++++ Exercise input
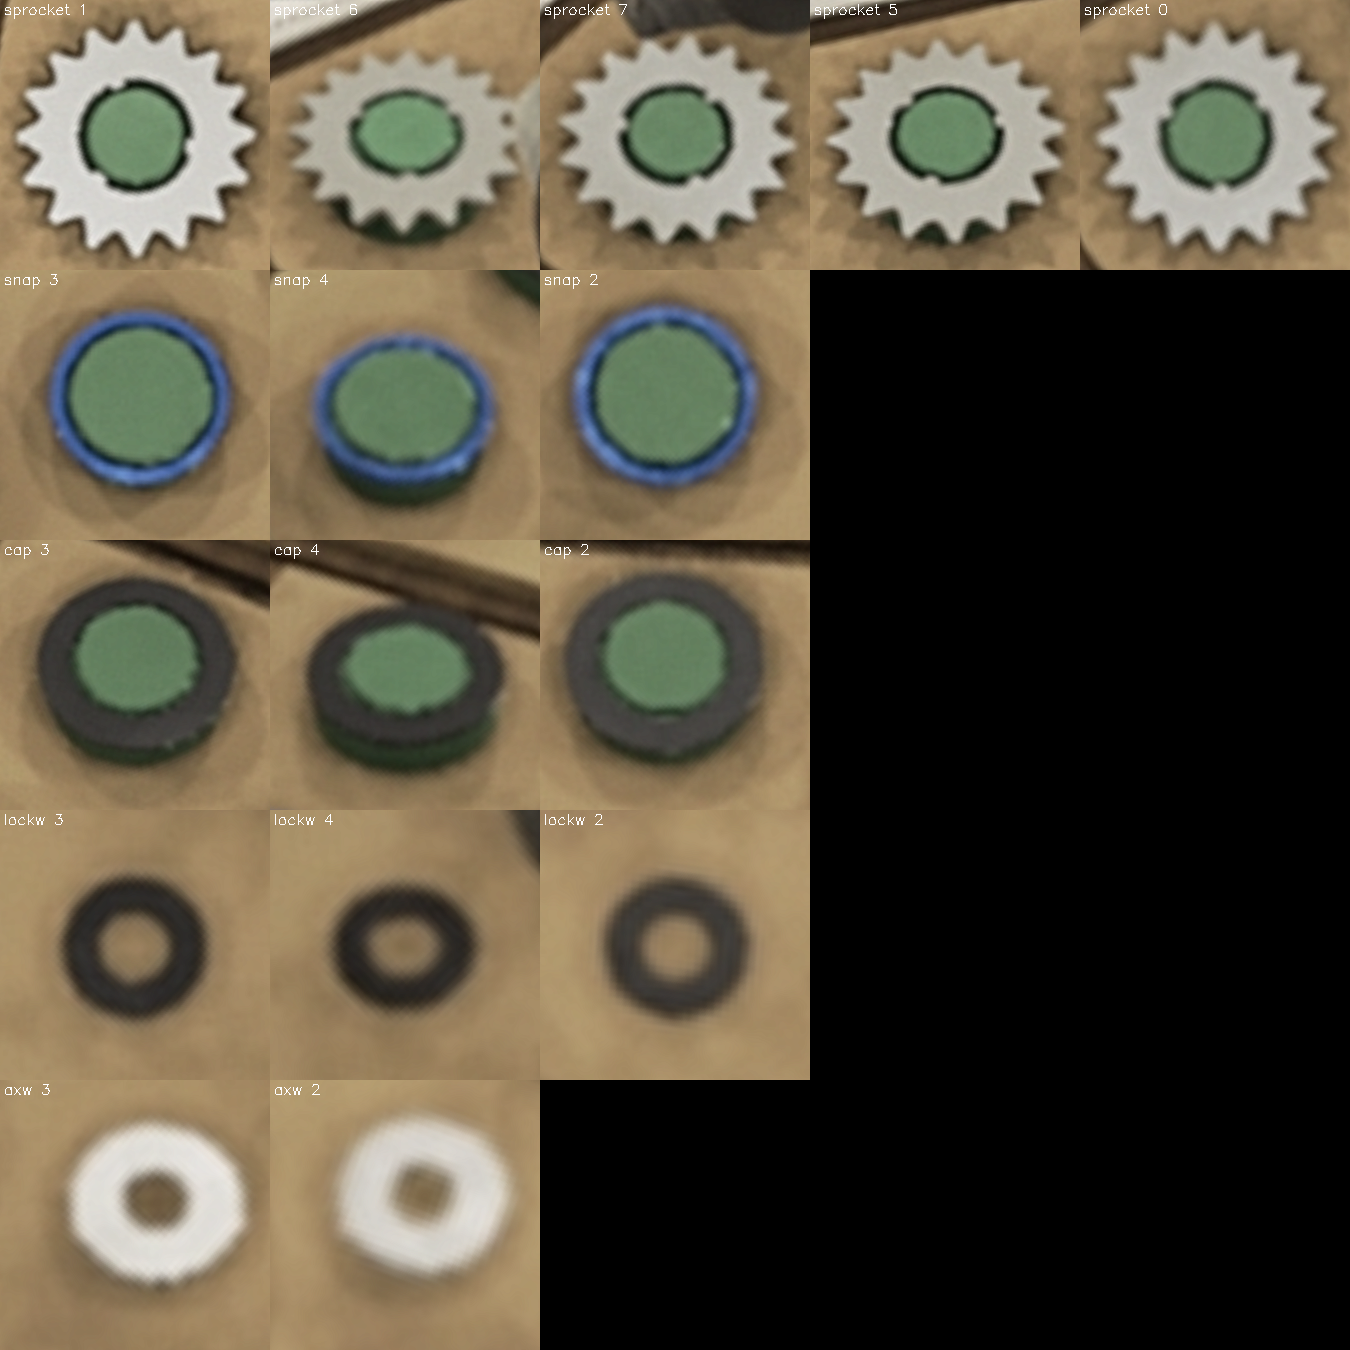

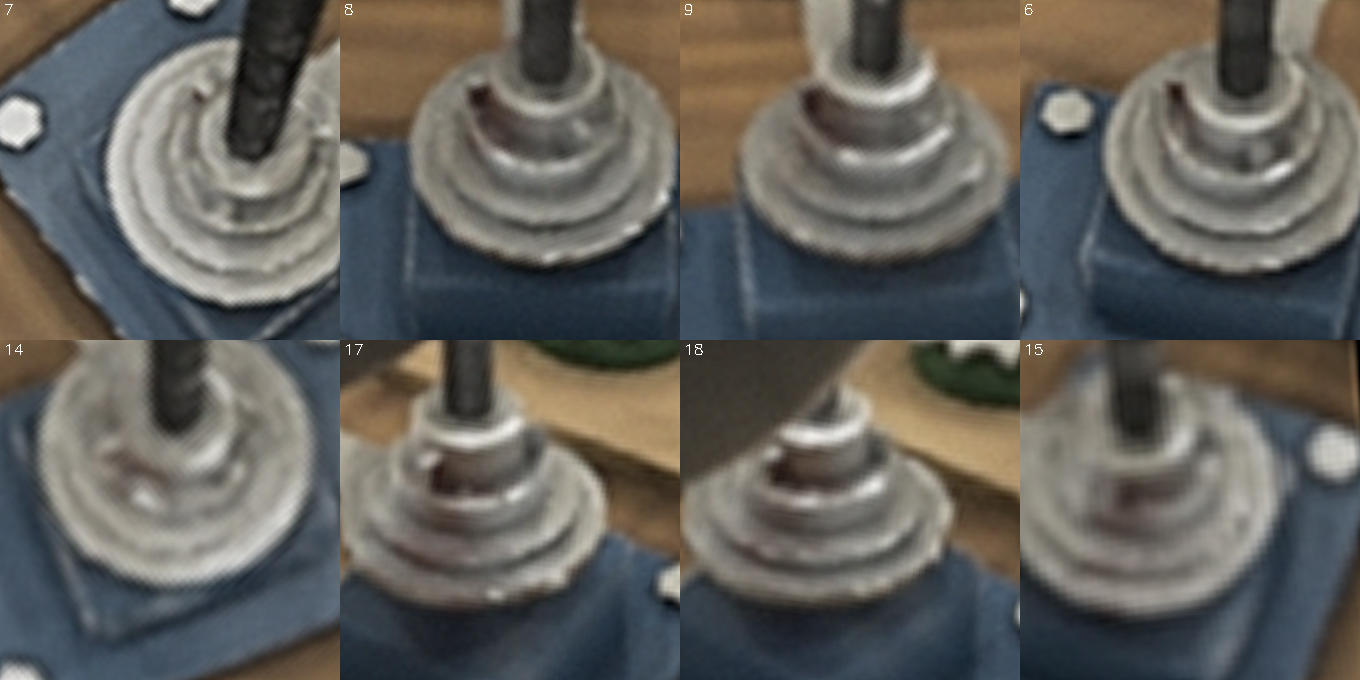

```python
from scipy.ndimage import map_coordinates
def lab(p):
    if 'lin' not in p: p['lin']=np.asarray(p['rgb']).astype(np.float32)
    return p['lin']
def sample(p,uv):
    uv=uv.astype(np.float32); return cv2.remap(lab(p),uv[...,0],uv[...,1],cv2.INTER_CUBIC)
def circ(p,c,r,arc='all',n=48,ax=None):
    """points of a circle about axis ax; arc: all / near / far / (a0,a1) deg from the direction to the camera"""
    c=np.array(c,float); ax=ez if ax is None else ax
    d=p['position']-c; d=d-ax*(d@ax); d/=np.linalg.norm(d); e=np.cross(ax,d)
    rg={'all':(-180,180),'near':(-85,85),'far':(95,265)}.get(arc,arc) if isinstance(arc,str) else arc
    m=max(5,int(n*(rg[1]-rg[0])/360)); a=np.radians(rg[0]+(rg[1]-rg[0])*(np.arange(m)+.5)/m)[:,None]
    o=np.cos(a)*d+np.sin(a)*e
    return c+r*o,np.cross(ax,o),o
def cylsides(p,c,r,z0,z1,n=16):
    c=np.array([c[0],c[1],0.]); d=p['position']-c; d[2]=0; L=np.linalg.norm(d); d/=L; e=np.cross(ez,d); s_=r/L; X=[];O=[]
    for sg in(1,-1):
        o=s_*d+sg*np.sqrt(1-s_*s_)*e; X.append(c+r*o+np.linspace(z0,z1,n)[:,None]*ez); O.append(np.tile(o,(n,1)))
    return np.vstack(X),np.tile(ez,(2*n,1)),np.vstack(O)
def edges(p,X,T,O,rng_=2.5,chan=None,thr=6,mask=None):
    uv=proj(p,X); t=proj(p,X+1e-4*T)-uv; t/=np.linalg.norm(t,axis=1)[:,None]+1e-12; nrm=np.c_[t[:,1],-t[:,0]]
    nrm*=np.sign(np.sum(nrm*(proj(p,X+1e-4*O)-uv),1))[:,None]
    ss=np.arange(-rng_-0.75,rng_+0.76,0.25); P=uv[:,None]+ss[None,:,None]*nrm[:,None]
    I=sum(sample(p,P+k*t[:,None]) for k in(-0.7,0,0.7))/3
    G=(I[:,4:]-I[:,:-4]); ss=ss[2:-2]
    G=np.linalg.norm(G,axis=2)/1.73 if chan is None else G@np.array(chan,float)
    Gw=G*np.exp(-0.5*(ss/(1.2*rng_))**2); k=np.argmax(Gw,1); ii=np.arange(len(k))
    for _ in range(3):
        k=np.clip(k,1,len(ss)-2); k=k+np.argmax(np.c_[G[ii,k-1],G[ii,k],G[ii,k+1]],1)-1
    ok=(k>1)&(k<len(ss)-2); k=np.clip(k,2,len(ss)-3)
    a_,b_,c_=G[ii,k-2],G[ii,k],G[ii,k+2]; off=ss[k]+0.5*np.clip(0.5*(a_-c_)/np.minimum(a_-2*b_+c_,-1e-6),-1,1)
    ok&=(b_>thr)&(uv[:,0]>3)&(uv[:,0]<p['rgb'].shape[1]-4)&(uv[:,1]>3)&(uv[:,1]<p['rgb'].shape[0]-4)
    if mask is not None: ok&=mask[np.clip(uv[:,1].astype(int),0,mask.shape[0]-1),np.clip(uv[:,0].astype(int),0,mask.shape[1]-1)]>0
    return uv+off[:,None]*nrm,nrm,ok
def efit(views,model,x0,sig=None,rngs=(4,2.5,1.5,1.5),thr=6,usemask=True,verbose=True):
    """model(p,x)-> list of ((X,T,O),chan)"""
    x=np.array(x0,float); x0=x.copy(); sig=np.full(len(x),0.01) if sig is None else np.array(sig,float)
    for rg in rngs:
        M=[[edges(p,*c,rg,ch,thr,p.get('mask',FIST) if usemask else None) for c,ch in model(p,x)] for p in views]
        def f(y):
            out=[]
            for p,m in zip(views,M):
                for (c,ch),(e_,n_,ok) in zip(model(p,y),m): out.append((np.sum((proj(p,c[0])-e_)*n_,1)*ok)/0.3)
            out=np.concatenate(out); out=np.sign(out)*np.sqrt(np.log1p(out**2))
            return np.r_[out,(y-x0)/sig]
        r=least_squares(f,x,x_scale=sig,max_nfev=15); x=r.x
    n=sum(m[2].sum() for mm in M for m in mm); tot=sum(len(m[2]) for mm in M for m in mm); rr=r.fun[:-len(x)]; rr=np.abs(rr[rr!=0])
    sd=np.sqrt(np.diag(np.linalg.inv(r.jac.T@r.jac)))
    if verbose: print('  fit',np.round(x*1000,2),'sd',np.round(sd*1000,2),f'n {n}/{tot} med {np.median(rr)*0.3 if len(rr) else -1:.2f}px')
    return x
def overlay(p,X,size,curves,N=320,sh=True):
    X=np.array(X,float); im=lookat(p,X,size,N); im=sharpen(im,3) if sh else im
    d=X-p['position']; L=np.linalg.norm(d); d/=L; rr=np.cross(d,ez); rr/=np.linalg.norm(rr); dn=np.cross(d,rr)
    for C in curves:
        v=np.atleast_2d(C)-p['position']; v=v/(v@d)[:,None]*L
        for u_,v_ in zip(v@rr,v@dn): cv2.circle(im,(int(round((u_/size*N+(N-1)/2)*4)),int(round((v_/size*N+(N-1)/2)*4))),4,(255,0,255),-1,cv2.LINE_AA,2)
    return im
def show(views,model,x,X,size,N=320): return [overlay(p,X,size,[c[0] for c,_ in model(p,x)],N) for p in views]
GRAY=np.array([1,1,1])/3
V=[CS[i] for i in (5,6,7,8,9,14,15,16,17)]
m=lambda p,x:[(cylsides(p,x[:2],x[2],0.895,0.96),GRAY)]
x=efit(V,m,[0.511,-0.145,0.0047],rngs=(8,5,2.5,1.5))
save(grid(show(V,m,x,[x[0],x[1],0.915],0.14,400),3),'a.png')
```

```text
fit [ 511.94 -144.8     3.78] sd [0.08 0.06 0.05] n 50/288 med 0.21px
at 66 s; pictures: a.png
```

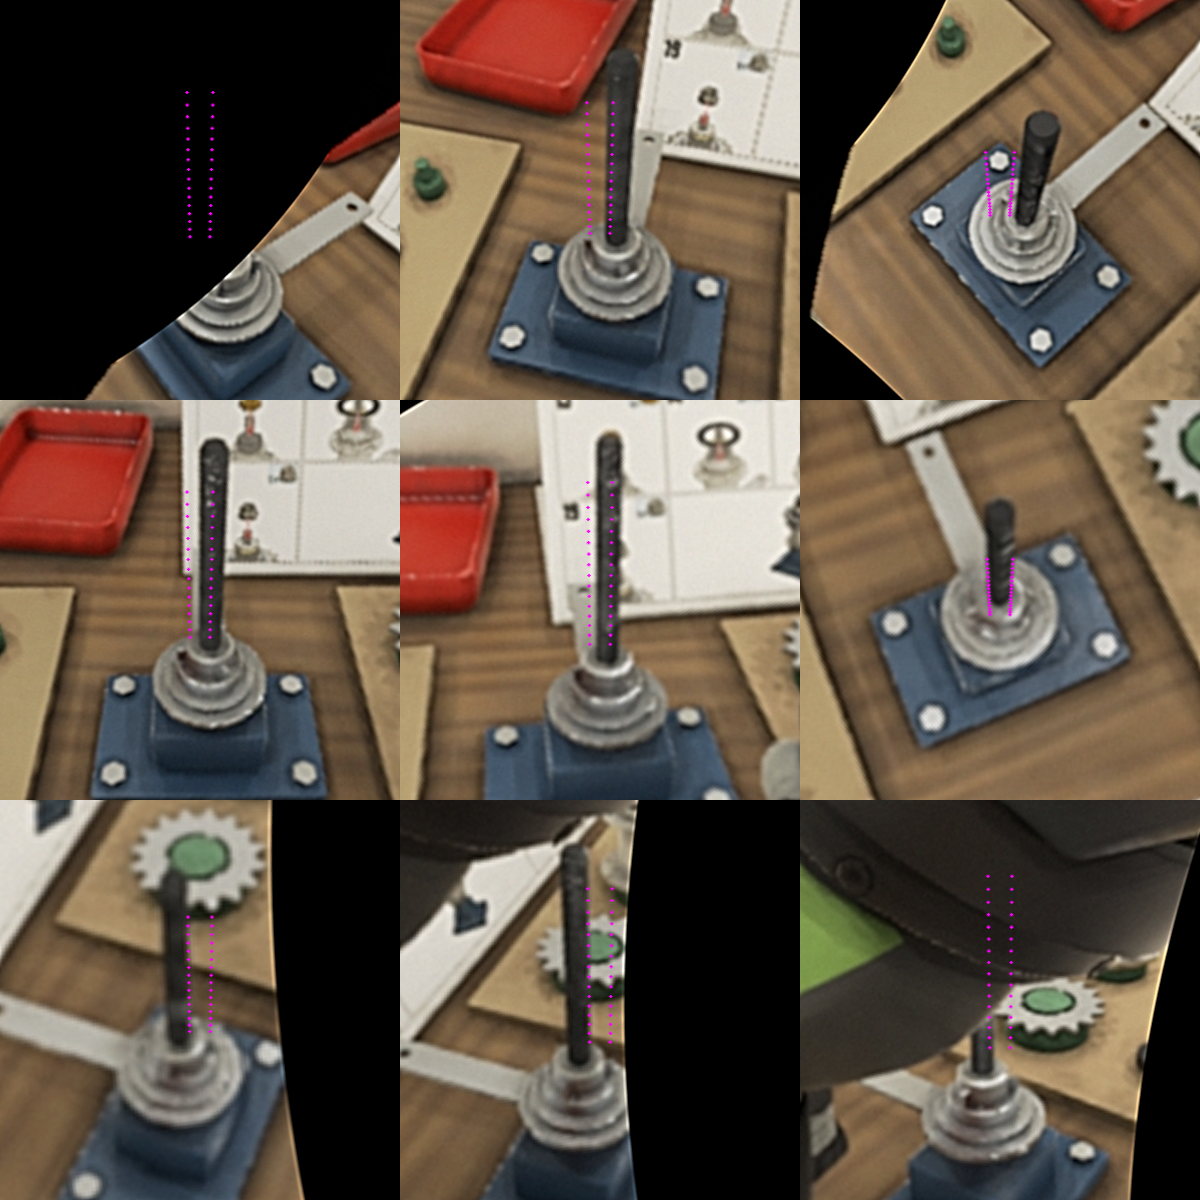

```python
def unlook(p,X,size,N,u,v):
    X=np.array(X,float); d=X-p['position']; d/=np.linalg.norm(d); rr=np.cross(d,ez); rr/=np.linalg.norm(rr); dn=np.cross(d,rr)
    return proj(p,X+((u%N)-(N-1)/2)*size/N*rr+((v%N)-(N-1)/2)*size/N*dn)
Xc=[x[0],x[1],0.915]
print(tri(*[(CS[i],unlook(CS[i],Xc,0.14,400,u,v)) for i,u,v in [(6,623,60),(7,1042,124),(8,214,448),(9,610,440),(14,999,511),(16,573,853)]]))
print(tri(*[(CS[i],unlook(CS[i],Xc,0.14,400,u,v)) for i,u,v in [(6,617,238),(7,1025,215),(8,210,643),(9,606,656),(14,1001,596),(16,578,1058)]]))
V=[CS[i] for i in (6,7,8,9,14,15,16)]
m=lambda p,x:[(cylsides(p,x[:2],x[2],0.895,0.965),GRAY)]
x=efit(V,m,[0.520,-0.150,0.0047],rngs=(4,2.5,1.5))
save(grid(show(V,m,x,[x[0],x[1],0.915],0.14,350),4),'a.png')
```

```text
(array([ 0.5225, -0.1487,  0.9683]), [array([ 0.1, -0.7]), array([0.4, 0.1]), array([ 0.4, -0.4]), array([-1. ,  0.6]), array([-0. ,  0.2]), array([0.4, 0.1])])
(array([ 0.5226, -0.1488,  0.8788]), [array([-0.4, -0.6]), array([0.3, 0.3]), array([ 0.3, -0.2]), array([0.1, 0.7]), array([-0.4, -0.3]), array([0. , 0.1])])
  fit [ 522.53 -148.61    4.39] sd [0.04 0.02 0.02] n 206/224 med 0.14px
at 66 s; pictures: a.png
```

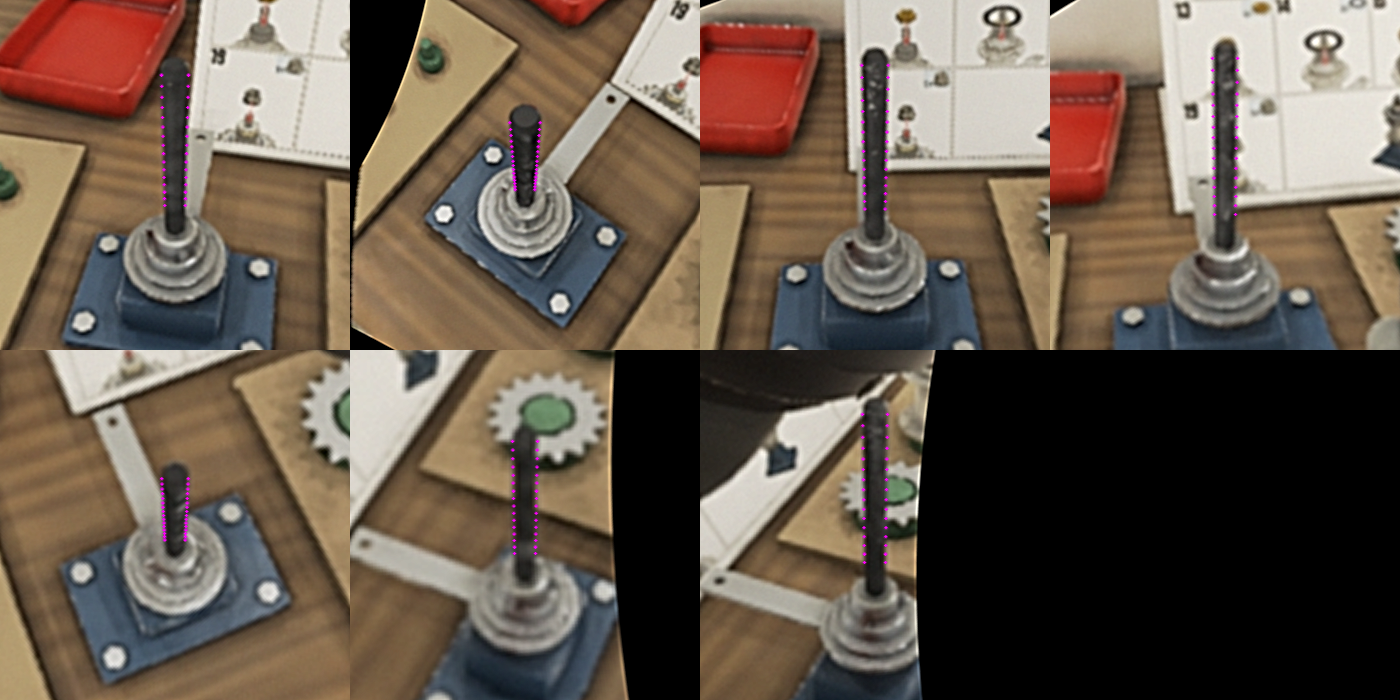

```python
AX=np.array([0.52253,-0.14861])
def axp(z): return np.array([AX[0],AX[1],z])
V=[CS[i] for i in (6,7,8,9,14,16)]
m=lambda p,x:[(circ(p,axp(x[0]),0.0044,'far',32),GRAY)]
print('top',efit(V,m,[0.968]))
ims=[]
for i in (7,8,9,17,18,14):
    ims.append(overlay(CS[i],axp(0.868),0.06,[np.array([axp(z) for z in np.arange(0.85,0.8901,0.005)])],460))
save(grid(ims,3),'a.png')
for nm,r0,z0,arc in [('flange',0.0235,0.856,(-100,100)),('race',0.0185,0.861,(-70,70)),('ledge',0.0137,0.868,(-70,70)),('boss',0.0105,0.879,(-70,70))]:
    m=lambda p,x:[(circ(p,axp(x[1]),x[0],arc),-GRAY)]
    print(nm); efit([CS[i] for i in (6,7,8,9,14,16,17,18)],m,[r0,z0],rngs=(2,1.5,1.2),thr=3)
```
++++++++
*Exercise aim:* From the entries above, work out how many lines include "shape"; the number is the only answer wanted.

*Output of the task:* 2